Mar 22, 2015

Fifth Sunday of Lent, Year B

The prophet Jeremiah tells us about God’s promise to make a new covenant with the house of Israel and the house of Judah. It is helpful to know that, before Jeremiah’s time, the nation of Israel had split into two kingdoms: the northern part known as Israel and the southern kingdom known as Judah. God says that he will make this covenant by placing the law within them and writing it upon their hearts. “All, from the least to greatest, shall know me, says the Lord, for I will forgive their evildoing and remember their sin no more.” On the surface, it is a promise to reunite the nation of Israel. God has bigger plans than this. He wants to unite all of humanity to himself.

The Father achieves this through Jesus. He does not say they shall repent and therefore I will no longer remember their sins.

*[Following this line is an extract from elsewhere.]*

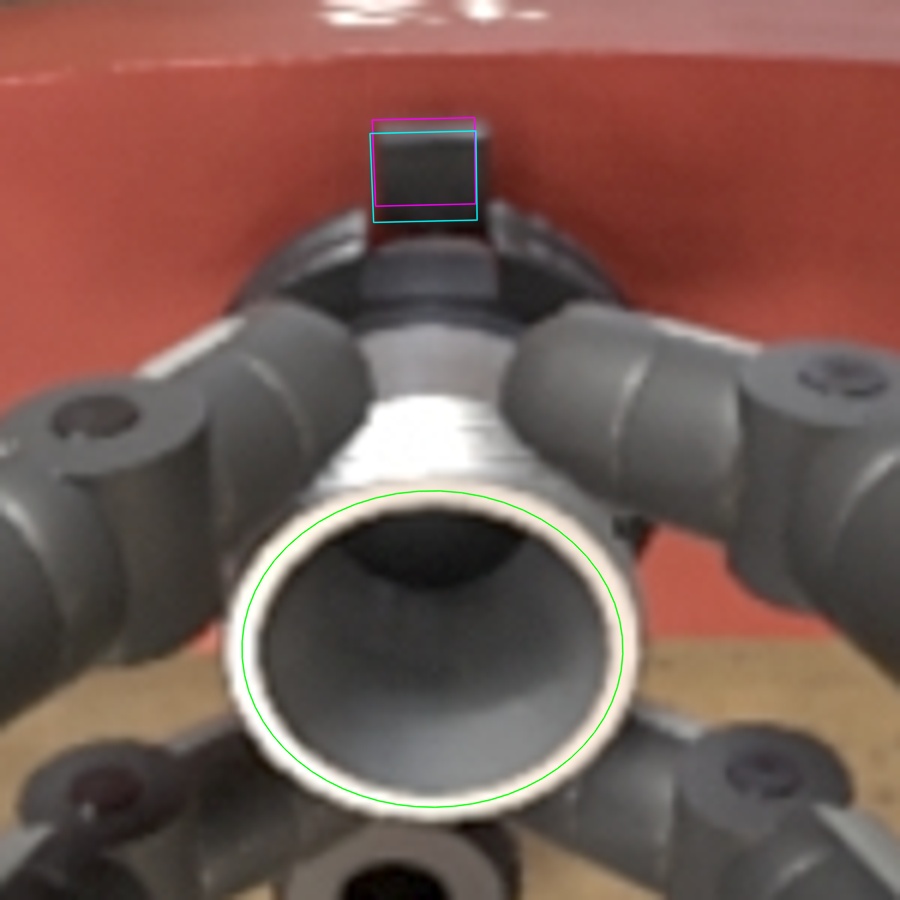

Our repentance is not the cause of his mercy. His mercy is the cause of our repentance. The Father achieves this by making it so that each heart may come to know him. He reveals himself in Jesus. The Gospel of Matthew (11:27) tells us: “No one knows the Son except the Father, and no one knows the Father except the Son and those to whom the Son chooses to reveal him.” Jesus reveals the Father to us. “No man has ever seen God: the only begotten Son who is in the bosom of the Father, he has made him known.” Jesus tells us that he is the way and the truth and the life. No one comes to the Father except through him.

In the Gospel we hear today, Jesus makes clear that the coming crucifixion is the reason for which he came. “I am troubled now. Yet what should I say? ‘Father, save me from this hour? But it was for this purpose that I came to this hour. Father glorify your name.” This last utterance seems strange. How is the Father glorified through the crucifixion of his only begotten Son? We are accustomed to hear that Jesus died for our sins, to expiate them, to redeem us – literally to purchase us back from slavery to sin. This gives the sense that our sins have incurred a just sentence of wrath and the payment must be fulfilled. Therefore the Father exacts payment from his Son because we are too poor to make payment ourselves. There is a truth here: our sins do incur a just penalty. And the perfect justice of God cannot ignore this reality. But it is not the pain and suffering, physical or emotional that somehow satiates the Father in his wrath.

Rather, the motive is love. In order to open our hearts to have knowledge of the Father, the only begotten Son allowed his own heart to be pierced. There are at least two loves that we can see upon the Cross: the love of the Son for the Father, that he would not save even his own life but trusted entirely upon the Father, keeping perfect purity and innocence: even, crying out to forgive those who were crucifying him. “Father, forgive them, for they know not what they do.” The second love is the love which the Son bears towards us. He condescended to be treated as a criminal for our sake, for our crimes. He knew the pain and misery of our lives, he stooped low, the just one, to undergo a share in the injustice of this world. If we take any time at all to consider the Holy Cross, we discover an abyss of love.

The Letter to the Hebrews says, “In the days when Christ Jesus was in the flesh, he offered prayers and supplications with loud cries and tears to the one who able to save him from death, and he was heard because of his reverence. [And] he became the source of eternal salvation for all who obey him.” He cried out in our place because we do not make loud cries on account of our sins. He cried our tears. He bore our pain. He suffered our indignities. He did all this for love. It is his love which glorifies the Father’s name.

As we fast approach the end of the Lenten Season, it is time to renew our love and fervor for our Lord in our Lenten discipline by fixing our eyes upon the sign of the great love which Jesus bears for us. Let us lift him up in our hearts so that he might draw us to himself.